Rückkäufe und Neue Klasse als Gegengewicht
Trotz des schwierigen Umfelds setzt BMW intern ein klares Signal: Im Rahmen des laufenden Aktienrückkaufprogramms 2025–2027 erwarb das Unternehmen allein zwischen dem 2. und 8. März über 513.000 Stammaktien zu Kursen zwischen rund 80 und 86 Euro. Das Management kauft also auf aktuellem Niveau – ein Hinweis darauf, dass es die Bewertung für attraktiv hält.
Strategisch setzt BMW auf die sogenannte Neue Klasse als Plattform für die nächste Fahrzeuggeneration. Am 18. März folgt die Design-Premiere des vollelektrischen i3. Die BEV-Auslieferungen wuchsen 2024 um 13,5 Prozent auf rund 427.000 Einheiten – eine Basis, auf der die Neue Klasse aufbauen soll.

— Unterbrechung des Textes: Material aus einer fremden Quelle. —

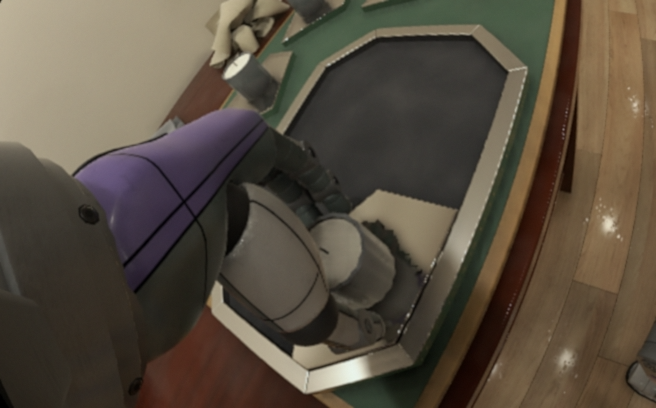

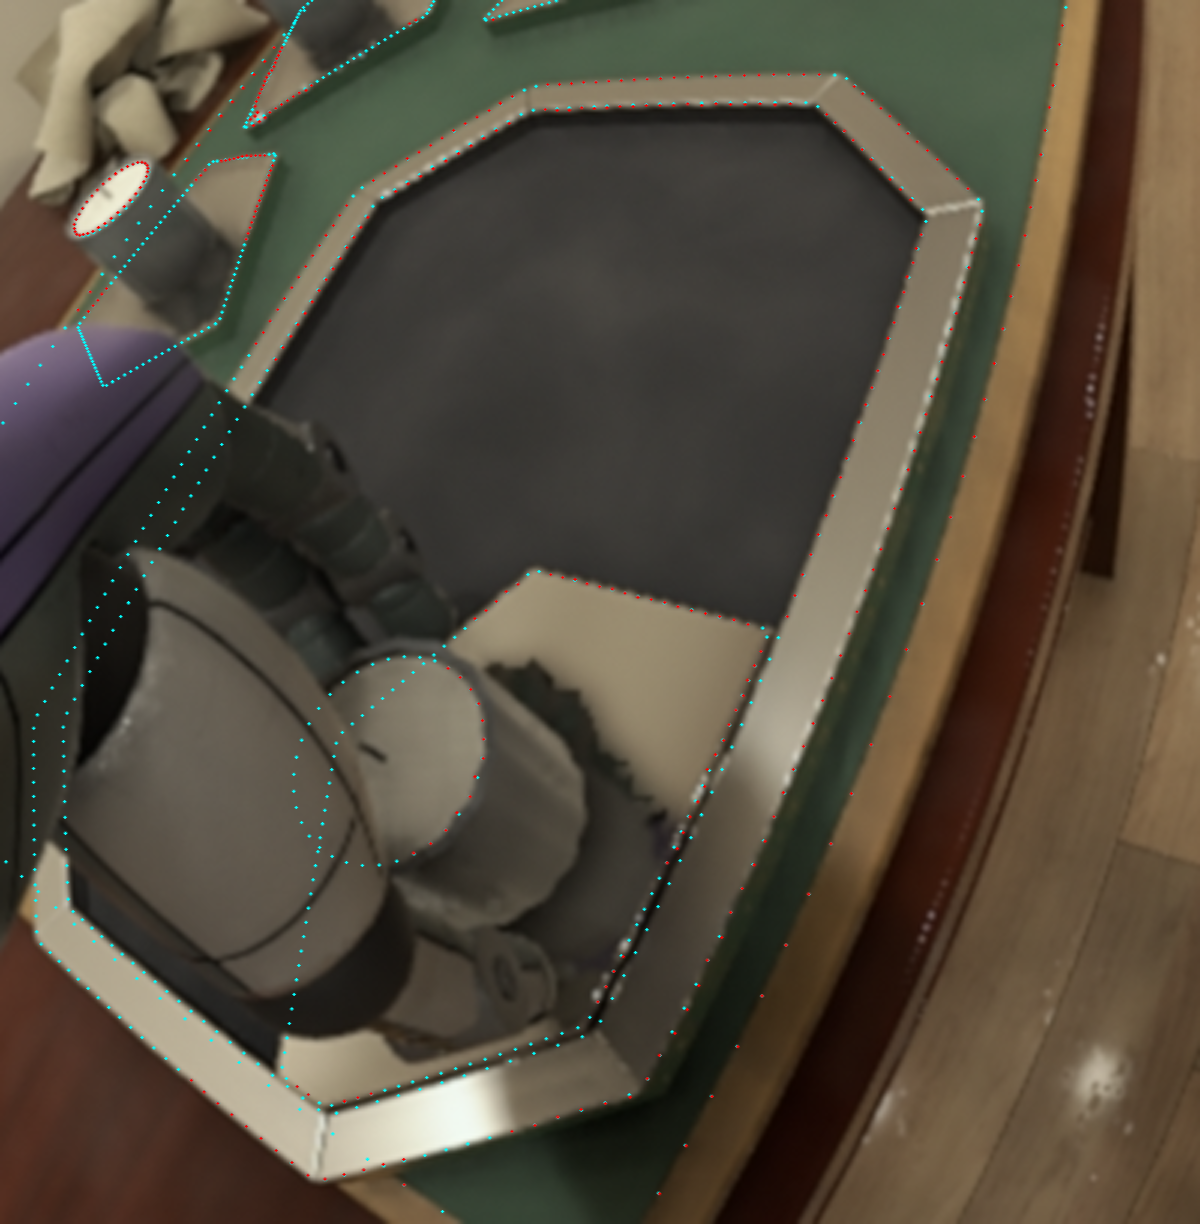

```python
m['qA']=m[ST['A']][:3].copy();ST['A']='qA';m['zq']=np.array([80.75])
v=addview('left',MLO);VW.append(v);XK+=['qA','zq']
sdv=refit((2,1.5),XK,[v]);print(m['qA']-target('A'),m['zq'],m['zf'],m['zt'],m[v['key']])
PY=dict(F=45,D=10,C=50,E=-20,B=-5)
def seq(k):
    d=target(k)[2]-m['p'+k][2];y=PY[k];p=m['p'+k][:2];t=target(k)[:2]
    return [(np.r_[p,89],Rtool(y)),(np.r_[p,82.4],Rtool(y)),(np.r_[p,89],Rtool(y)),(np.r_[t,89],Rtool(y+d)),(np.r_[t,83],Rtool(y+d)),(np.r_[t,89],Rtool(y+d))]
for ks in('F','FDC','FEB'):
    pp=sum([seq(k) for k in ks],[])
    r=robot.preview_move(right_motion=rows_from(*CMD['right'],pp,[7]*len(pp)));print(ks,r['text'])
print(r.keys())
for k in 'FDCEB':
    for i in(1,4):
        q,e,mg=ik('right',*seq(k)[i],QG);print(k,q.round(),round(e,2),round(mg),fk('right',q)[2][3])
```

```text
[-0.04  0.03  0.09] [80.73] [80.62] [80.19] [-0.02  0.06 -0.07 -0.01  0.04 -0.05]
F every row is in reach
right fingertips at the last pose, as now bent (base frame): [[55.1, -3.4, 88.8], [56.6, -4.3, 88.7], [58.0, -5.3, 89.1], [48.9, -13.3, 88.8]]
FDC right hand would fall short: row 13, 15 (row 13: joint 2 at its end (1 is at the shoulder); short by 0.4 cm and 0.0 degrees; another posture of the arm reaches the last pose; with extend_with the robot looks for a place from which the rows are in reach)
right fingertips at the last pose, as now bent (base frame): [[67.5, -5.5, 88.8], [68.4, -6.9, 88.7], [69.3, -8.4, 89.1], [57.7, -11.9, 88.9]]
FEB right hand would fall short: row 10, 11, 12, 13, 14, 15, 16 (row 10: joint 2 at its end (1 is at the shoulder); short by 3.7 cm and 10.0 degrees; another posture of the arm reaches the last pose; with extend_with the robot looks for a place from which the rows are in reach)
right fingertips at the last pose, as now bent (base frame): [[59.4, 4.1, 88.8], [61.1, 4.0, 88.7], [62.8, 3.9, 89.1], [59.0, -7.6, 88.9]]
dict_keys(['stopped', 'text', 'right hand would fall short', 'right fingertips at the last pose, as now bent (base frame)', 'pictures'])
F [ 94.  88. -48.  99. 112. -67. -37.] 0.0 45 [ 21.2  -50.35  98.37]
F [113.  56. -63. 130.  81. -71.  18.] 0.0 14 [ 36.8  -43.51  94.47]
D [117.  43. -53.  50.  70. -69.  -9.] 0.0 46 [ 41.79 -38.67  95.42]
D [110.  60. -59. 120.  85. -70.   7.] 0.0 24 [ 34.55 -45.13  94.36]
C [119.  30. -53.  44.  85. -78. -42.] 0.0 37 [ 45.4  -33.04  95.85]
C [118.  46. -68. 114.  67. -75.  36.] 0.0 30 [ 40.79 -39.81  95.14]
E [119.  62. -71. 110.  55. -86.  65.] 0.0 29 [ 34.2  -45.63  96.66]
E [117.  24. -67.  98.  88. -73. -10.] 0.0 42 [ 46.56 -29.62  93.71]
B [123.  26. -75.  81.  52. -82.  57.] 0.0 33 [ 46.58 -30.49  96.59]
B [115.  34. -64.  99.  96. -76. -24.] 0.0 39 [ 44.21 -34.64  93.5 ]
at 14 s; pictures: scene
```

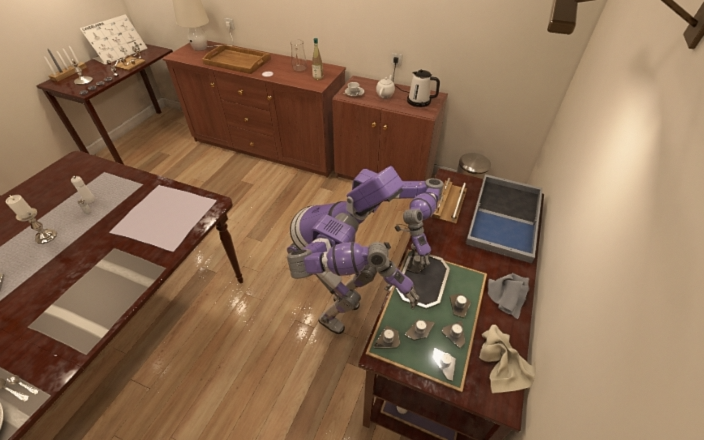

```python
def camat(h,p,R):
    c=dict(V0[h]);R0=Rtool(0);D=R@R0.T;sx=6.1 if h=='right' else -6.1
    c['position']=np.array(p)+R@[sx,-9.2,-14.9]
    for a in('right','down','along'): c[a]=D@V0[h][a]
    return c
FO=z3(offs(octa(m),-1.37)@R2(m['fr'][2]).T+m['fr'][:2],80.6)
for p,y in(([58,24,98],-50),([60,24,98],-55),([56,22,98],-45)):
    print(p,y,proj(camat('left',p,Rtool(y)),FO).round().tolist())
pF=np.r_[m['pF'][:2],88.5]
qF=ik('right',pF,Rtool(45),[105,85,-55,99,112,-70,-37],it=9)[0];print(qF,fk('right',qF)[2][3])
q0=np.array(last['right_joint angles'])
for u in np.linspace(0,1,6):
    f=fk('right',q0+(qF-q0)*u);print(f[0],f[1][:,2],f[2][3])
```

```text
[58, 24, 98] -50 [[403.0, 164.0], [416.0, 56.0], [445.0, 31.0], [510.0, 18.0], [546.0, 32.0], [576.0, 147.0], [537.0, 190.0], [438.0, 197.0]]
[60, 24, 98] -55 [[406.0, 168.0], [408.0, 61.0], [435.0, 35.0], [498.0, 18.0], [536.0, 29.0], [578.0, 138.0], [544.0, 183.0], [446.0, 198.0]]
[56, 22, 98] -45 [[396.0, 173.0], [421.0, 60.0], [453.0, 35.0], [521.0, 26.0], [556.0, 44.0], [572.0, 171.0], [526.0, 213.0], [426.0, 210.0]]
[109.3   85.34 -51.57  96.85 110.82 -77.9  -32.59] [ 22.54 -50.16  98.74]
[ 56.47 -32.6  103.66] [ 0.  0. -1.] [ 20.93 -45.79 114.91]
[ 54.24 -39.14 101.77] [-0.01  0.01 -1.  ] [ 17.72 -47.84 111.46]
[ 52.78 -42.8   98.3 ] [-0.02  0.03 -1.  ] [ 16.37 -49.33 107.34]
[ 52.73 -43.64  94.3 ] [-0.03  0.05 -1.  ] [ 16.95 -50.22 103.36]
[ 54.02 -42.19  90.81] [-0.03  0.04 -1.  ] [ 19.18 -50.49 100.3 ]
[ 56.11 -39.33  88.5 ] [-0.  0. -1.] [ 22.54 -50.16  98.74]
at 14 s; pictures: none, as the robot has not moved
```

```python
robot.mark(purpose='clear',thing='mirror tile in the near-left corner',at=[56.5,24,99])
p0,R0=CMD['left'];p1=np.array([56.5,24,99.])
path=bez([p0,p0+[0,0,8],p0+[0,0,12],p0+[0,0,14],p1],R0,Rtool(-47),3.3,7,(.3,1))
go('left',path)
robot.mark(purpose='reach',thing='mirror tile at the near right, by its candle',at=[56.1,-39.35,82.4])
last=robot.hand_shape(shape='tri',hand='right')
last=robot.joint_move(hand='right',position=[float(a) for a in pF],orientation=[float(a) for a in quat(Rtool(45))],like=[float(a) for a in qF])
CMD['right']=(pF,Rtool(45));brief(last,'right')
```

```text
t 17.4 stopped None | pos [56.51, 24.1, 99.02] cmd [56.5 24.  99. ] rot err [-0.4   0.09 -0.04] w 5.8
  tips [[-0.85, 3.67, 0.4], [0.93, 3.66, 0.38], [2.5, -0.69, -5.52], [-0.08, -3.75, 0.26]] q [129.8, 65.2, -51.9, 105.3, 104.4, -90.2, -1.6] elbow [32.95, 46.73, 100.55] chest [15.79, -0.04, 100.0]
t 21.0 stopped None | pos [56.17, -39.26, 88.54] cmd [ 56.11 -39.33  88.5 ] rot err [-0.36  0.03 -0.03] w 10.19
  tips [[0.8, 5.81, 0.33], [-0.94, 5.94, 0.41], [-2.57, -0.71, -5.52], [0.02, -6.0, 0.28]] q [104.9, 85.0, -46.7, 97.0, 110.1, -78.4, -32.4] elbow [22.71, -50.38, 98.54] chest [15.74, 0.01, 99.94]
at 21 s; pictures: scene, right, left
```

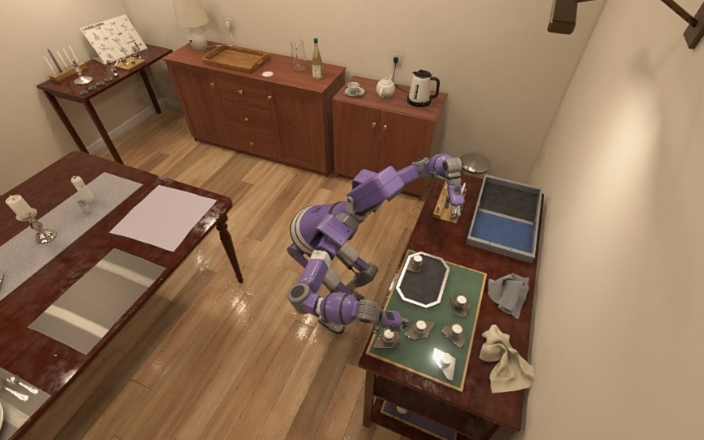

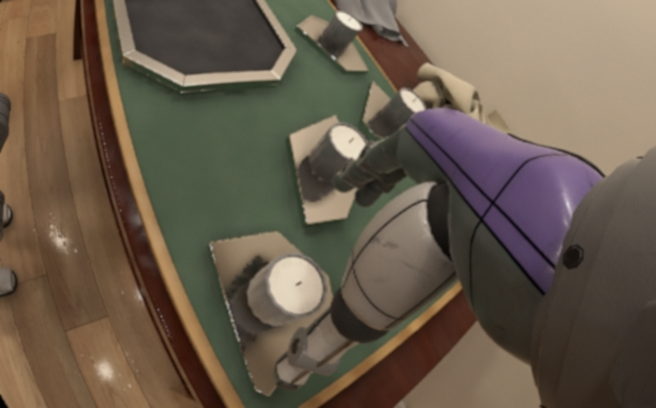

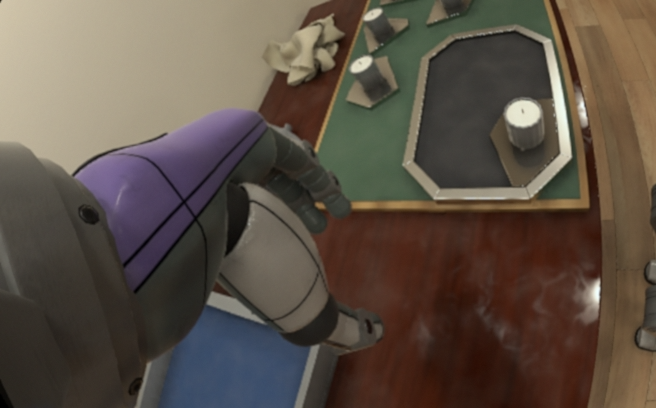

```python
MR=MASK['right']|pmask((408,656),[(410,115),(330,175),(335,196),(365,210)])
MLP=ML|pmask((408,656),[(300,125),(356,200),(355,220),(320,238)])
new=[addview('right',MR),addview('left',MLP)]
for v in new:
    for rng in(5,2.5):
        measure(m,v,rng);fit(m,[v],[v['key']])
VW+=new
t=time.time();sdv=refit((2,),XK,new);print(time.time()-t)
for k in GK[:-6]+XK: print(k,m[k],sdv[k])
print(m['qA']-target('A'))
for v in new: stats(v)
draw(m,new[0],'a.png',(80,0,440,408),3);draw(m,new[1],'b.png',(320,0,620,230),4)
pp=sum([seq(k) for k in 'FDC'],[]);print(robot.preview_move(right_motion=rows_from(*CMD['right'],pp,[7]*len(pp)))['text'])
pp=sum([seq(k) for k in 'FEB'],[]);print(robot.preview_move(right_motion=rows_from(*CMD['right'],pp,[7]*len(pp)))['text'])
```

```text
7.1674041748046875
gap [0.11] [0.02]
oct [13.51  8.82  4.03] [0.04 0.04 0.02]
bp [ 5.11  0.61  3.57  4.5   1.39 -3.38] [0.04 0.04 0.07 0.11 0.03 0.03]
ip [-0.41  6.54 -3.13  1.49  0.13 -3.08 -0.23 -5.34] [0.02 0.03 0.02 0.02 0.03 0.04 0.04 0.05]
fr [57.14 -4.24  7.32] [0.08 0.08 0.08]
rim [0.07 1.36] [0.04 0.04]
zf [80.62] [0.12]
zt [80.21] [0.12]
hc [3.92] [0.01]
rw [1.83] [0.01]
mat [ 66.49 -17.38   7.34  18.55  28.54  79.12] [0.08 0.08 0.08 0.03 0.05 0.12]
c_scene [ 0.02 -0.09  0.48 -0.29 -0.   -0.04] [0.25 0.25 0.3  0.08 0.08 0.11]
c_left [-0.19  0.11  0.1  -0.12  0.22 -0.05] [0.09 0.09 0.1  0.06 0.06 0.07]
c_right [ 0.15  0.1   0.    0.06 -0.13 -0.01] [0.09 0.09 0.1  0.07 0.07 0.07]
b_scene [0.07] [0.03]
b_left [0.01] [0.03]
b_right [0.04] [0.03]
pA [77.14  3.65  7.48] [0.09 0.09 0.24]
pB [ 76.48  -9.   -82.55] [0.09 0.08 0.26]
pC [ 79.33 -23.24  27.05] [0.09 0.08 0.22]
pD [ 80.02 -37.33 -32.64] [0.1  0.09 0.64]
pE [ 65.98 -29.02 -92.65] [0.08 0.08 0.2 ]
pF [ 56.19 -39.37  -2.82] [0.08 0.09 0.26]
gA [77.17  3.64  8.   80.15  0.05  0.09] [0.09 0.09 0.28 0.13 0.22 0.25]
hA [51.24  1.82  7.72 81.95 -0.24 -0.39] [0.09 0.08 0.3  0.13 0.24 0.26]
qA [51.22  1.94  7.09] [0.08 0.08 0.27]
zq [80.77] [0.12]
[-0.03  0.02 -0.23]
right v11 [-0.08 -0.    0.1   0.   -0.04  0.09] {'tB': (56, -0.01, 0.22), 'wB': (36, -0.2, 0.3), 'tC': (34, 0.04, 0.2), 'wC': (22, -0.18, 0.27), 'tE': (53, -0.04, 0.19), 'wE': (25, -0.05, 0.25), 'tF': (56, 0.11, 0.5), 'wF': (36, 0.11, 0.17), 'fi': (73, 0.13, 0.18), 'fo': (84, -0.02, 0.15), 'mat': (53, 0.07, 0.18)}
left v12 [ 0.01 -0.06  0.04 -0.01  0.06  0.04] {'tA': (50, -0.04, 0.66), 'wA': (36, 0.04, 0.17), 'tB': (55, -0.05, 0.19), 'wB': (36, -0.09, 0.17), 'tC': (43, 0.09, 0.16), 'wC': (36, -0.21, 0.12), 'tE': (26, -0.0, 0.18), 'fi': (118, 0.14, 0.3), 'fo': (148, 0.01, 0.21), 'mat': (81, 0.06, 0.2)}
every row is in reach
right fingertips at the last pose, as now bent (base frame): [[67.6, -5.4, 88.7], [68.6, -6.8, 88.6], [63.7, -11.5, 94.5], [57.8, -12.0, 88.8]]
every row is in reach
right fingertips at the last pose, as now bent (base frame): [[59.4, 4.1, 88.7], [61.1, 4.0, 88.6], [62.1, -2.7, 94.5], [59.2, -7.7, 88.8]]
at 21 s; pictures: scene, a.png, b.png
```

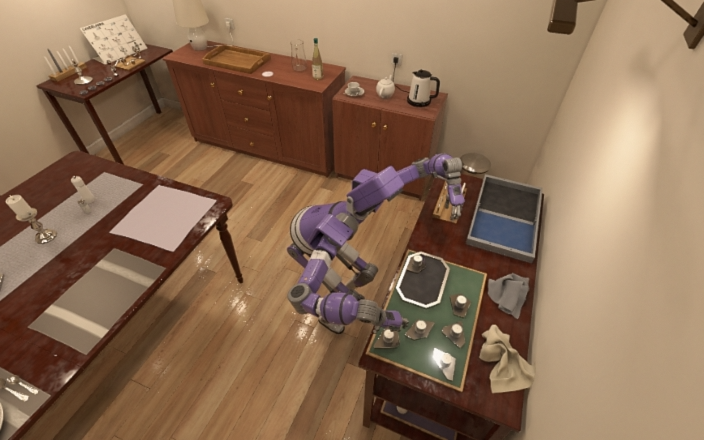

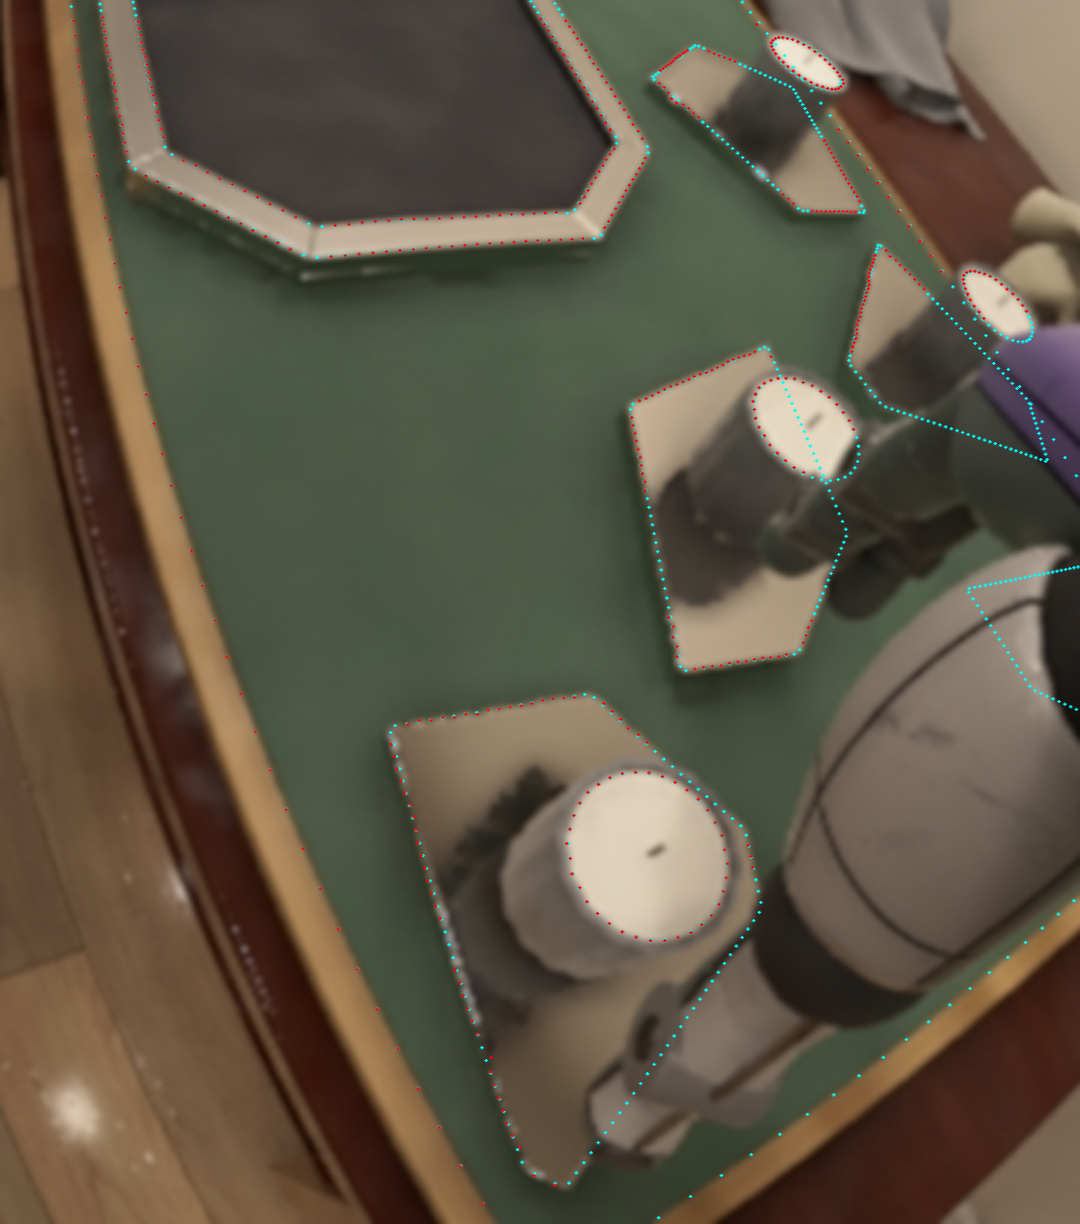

Die kommenden zwei Wochen liefern mit Jahresbericht und BGH-Urteil die entscheidenden Datenpunkte. Fallen die Rückstellungen überschaubar aus und bleibt das Urteil am 23. März ohne unmittelbare operative Konsequenzen, könnte sich der Druck auf die Aktie zumindest teilweise lösen.